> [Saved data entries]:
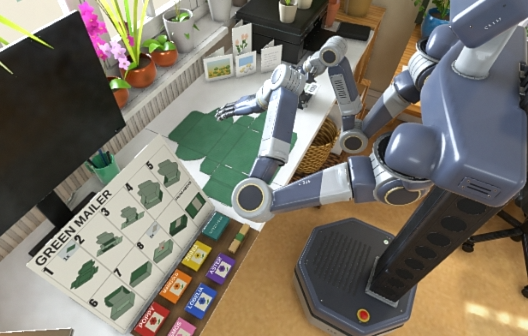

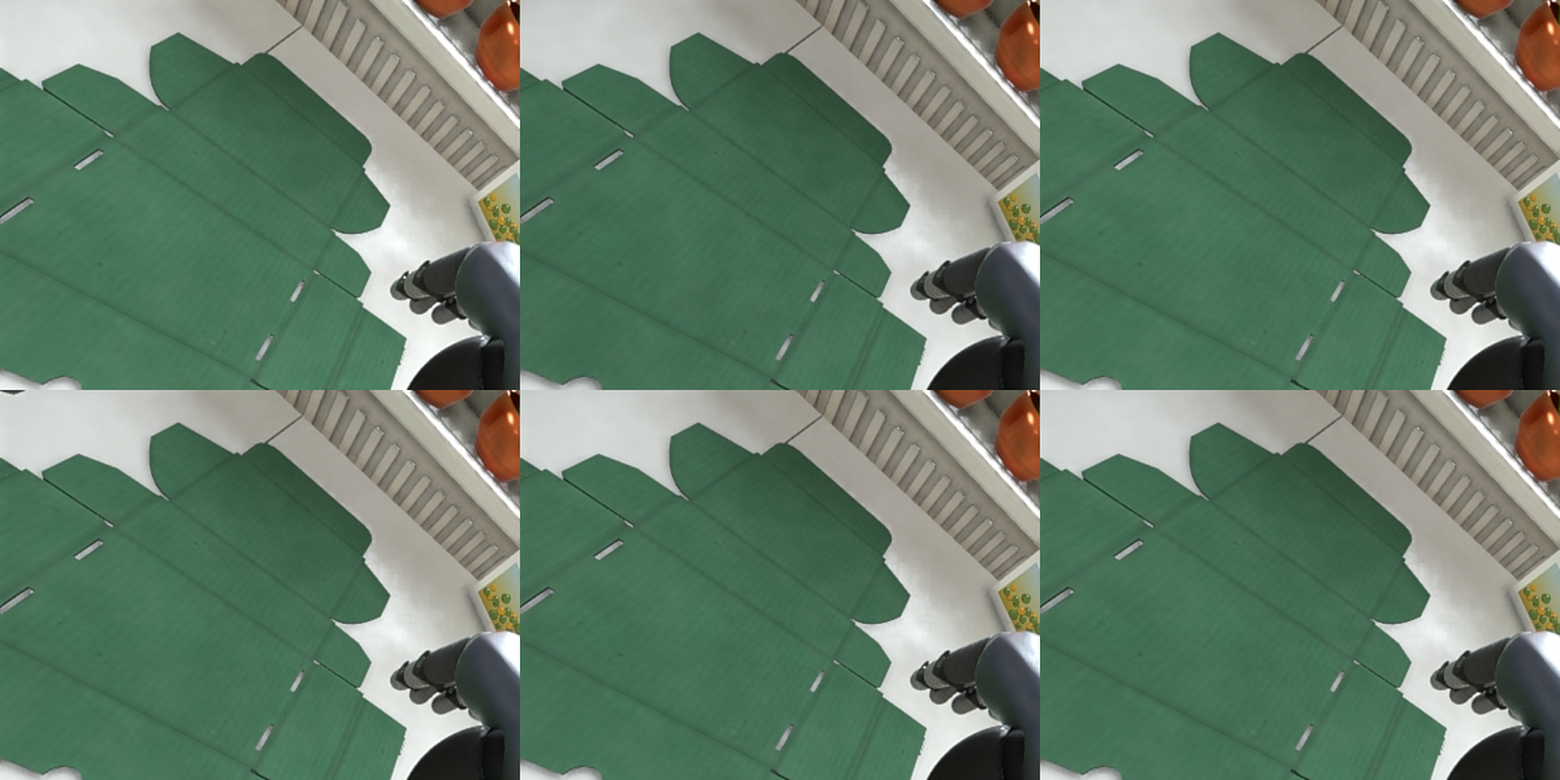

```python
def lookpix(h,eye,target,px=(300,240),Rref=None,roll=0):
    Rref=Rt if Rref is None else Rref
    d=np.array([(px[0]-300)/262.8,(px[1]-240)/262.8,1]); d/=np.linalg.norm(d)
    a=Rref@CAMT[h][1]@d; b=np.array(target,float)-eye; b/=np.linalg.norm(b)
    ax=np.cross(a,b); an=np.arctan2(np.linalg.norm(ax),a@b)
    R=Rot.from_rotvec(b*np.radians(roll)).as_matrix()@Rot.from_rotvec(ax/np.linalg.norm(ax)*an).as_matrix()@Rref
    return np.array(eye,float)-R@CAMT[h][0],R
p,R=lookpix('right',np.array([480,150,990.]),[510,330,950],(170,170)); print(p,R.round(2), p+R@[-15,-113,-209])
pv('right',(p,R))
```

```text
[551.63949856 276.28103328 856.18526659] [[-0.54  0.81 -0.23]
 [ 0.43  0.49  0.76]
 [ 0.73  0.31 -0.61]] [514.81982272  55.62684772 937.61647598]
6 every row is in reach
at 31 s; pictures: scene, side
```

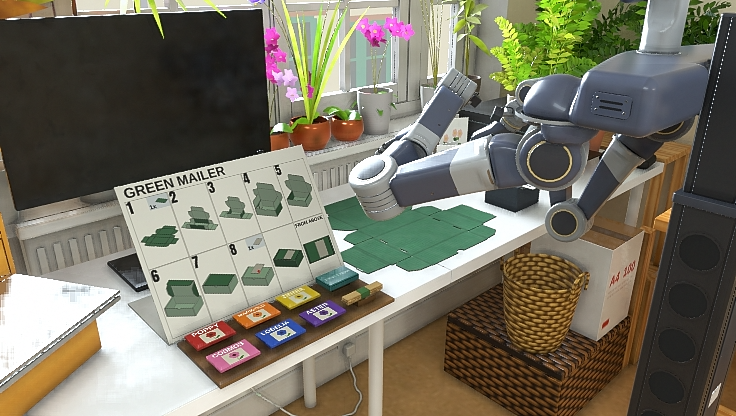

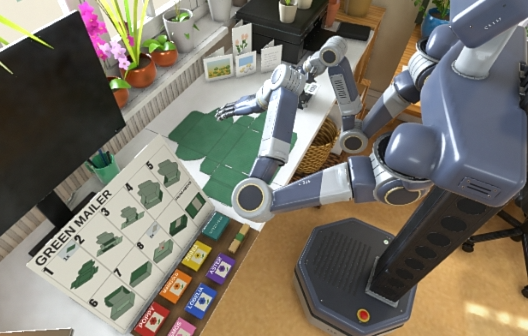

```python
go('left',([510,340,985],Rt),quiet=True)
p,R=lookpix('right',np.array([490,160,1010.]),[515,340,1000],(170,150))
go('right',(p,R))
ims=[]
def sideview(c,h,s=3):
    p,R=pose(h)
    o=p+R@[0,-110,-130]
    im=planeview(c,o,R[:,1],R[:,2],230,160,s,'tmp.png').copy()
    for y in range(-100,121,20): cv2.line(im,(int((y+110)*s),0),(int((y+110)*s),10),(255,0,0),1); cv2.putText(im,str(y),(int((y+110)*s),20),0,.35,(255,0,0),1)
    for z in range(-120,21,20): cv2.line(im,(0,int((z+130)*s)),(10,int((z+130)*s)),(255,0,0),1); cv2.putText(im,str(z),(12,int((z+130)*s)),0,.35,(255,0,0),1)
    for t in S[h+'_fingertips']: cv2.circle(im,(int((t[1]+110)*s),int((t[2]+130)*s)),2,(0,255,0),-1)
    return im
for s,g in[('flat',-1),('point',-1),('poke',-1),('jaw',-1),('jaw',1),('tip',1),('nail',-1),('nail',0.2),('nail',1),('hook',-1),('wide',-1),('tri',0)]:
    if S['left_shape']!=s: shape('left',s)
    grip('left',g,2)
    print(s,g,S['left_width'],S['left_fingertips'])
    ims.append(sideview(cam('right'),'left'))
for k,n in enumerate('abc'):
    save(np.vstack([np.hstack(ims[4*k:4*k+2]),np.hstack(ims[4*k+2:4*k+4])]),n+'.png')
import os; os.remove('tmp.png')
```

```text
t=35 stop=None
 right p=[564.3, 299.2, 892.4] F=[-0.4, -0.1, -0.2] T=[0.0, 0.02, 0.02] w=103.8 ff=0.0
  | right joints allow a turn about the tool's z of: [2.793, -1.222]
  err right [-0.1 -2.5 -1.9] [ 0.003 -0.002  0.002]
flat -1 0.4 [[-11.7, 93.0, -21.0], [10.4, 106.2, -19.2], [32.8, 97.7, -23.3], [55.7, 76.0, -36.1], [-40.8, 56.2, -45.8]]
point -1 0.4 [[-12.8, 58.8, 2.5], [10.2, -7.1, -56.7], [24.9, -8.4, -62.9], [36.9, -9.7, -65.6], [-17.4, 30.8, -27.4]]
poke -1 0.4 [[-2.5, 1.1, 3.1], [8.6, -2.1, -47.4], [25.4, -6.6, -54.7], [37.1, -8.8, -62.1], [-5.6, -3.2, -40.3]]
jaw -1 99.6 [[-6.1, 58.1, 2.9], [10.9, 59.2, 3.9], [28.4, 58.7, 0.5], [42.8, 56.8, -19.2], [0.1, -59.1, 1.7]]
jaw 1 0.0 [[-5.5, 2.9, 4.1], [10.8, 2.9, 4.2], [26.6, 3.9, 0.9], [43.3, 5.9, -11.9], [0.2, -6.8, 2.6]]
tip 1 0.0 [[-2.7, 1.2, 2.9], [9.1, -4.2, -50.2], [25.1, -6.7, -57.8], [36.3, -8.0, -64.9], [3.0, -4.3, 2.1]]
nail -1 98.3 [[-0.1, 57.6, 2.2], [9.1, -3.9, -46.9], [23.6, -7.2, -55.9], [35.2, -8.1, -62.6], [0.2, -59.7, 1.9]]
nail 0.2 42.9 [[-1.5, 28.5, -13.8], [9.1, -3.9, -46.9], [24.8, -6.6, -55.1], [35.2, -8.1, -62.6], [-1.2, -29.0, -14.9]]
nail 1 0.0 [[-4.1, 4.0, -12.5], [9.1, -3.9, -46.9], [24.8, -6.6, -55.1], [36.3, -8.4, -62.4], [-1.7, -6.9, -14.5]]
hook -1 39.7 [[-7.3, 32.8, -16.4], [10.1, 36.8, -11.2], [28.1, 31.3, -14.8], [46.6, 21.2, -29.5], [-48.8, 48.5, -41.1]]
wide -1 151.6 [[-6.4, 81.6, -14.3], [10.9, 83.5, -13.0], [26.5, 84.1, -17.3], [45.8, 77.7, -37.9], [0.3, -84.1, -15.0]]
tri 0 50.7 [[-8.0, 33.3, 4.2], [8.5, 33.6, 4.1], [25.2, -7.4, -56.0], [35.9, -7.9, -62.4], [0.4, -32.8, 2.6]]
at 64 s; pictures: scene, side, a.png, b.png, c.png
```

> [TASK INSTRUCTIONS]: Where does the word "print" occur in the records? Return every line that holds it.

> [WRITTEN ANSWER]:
p,R=lookpix('right',np.array([480,150,990.]),[510,330,950],(170,170)); print(p,R.round(2), p+R@[-15,-113,-209])
    print(s,g,S['left_width'],S['left_fingertips'])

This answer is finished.